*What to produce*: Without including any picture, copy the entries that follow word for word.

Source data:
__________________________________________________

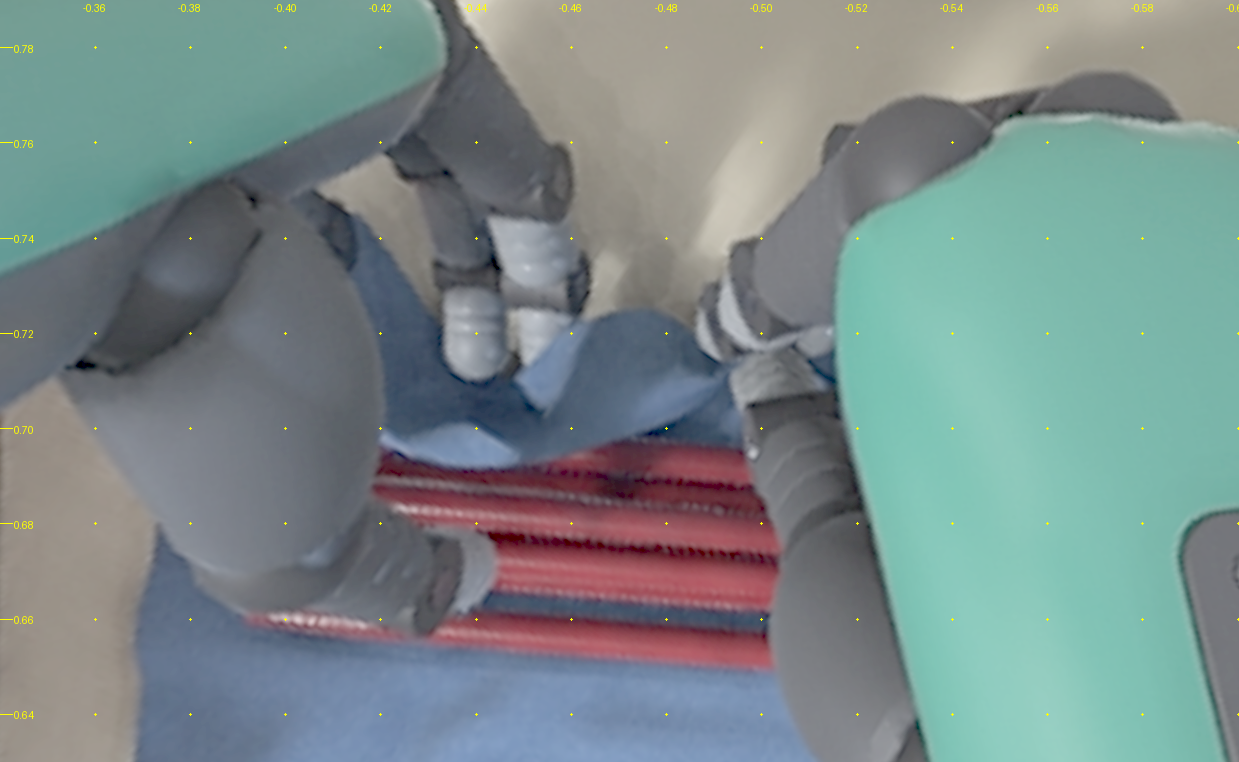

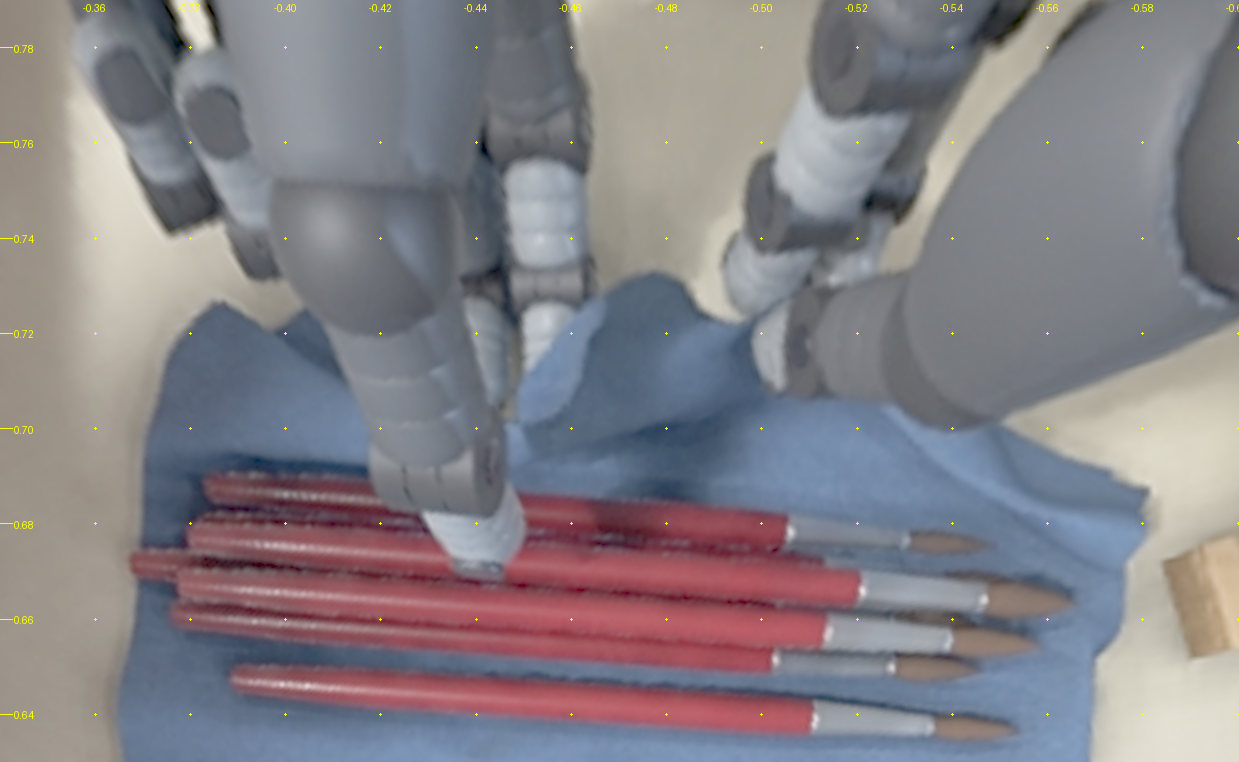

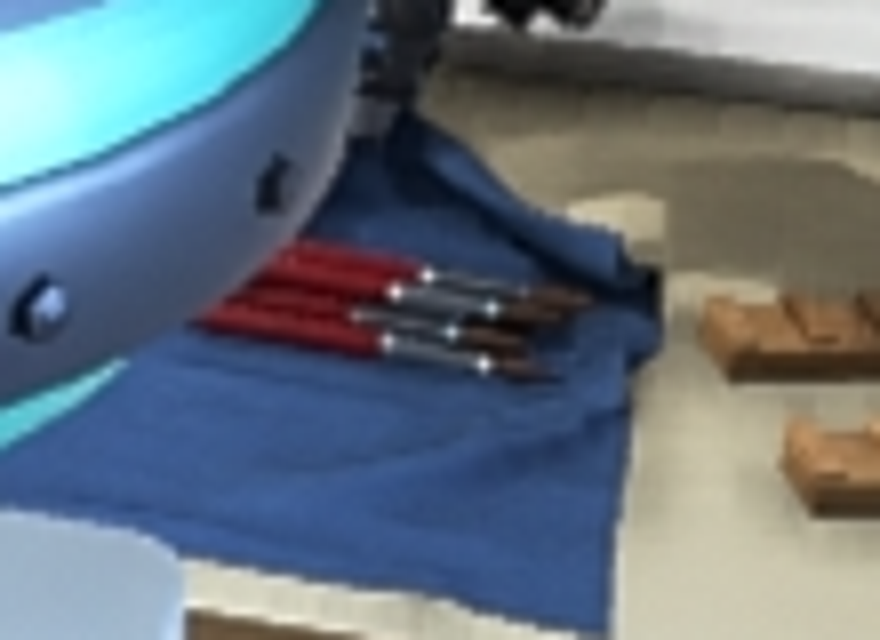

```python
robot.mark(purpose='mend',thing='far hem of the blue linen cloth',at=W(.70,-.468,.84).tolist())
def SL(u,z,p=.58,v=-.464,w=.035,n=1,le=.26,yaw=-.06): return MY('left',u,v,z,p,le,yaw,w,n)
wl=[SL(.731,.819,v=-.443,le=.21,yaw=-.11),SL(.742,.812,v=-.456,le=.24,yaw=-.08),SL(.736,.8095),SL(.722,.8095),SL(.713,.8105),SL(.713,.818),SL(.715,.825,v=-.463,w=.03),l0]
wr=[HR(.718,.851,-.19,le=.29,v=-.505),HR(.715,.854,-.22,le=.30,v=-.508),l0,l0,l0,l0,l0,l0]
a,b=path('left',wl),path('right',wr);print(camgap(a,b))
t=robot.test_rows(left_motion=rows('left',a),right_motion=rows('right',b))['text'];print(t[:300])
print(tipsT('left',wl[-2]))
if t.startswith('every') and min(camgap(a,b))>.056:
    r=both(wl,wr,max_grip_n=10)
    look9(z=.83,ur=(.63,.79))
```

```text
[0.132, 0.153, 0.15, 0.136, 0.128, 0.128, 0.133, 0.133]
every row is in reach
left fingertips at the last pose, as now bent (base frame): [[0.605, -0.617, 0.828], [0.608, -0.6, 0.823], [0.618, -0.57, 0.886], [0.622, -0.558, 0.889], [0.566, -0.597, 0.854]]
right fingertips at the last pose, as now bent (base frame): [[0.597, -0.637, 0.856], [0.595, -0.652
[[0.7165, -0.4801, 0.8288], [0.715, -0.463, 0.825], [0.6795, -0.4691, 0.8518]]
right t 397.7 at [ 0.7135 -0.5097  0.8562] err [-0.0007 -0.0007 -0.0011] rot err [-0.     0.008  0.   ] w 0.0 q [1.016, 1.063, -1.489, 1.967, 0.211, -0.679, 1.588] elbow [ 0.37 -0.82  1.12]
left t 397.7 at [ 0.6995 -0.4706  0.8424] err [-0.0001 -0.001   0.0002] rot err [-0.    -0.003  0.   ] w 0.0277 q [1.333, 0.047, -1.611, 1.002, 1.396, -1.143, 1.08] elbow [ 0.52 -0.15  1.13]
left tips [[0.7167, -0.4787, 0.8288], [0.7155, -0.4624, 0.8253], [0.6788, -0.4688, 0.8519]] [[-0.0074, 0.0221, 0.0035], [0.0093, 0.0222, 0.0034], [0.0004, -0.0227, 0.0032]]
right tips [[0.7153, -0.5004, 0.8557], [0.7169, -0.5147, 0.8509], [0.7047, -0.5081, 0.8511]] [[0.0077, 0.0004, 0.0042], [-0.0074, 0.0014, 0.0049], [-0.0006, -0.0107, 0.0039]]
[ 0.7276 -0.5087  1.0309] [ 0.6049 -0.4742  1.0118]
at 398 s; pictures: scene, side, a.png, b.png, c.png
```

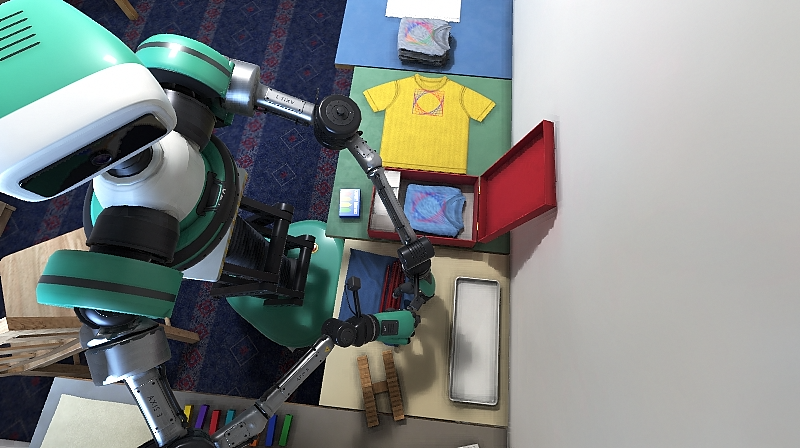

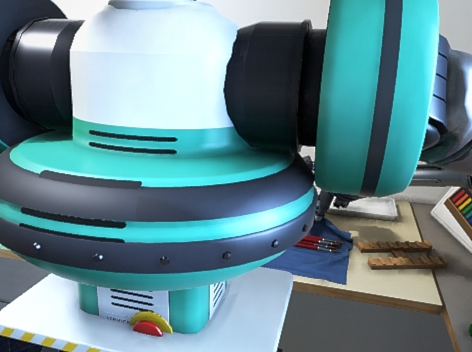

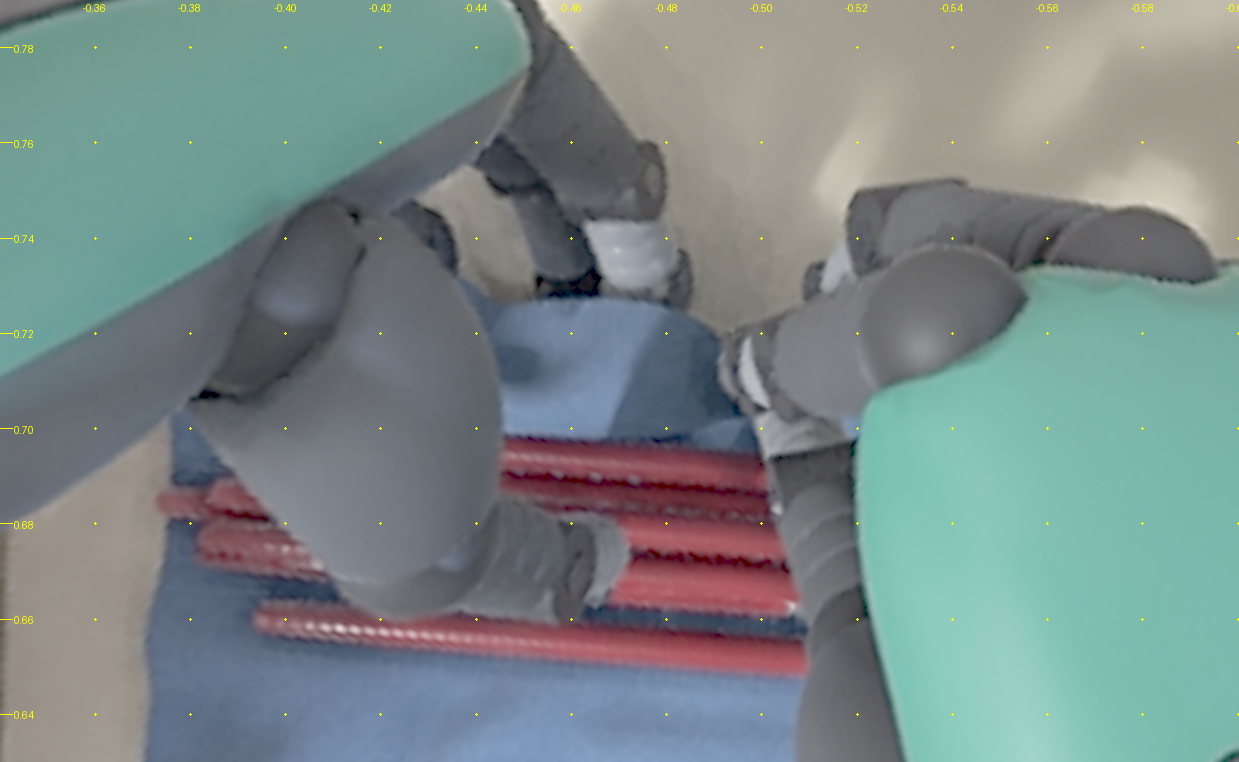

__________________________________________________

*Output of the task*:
```python
robot.mark(purpose='mend',thing='far hem of the blue linen cloth',at=W(.70,-.468,.84).tolist())
def SL(u,z,p=.58,v=-.464,w=.035,n=1,le=.26,yaw=-.06): return MY('left',u,v,z,p,le,yaw,w,n)
wl=[SL(.731,.819,v=-.443,le=.21,yaw=-.11),SL(.742,.812,v=-.456,le=.24,yaw=-.08),SL(.736,.8095),SL(.722,.8095),SL(.713,.8105),SL(.713,.818),SL(.715,.825,v=-.463,w=.03),l0]
wr=[HR(.718,.851,-.19,le=.29,v=-.505),HR(.715,.854,-.22,le=.30,v=-.508),l0,l0,l0,l0,l0,l0]
a,b=path('left',wl),path('right',wr);print(camgap(a,b))
t=robot.test_rows(left_motion=rows('left',a),right_motion=rows('right',b))['text'];print(t[:300])
print(tipsT('left',wl[-2]))
if t.startswith('every') and min(camgap(a,b))>.056:
    r=both(wl,wr,max_grip_n=10)
    look9(z=.83,ur=(.63,.79))
```

```text
[0.132, 0.153, 0.15, 0.136, 0.128, 0.128, 0.133, 0.133]
every row is in reach
left fingertips at the last pose, as now bent (base frame): [[0.605, -0.617, 0.828], [0.608, -0.6, 0.823], [0.618, -0.57, 0.886], [0.622, -0.558, 0.889], [0.566, -0.597, 0.854]]
right fingertips at the last pose, as now bent (base frame): [[0.597, -0.637, 0.856], [0.595, -0.652
[[0.7165, -0.4801, 0.8288], [0.715, -0.463, 0.825], [0.6795, -0.4691, 0.8518]]
right t 397.7 at [ 0.7135 -0.5097  0.8562] err [-0.0007 -0.0007 -0.0011] rot err [-0.     0.008  0.   ] w 0.0 q [1.016, 1.063, -1.489, 1.967, 0.211, -0.679, 1.588] elbow [ 0.37 -0.82  1.12]
left t 397.7 at [ 0.6995 -0.4706  0.8424] err [-0.0001 -0.001   0.0002] rot err [-0.    -0.003  0.   ] w 0.0277 q [1.333, 0.047, -1.611, 1.002, 1.396, -1.143, 1.08] elbow [ 0.52 -0.15  1.13]
left tips [[0.7167, -0.4787, 0.8288], [0.7155, -0.4624, 0.8253], [0.6788, -0.4688, 0.8519]] [[-0.0074, 0.0221, 0.0035], [0.0093, 0.0222, 0.0034], [0.0004, -0.0227, 0.0032]]
right tips [[0.7153, -0.5004, 0.8557], [0.7169, -0.5147, 0.8509], [0.7047, -0.5081, 0.8511]] [[0.0077, 0.0004, 0.0042], [-0.0074, 0.0014, 0.0049], [-0.0006, -0.0107, 0.0039]]
[ 0.7276 -0.5087  1.0309] [ 0.6049 -0.4742  1.0118]
at 398 s; pictures: scene, side, a.png, b.png, c.png
```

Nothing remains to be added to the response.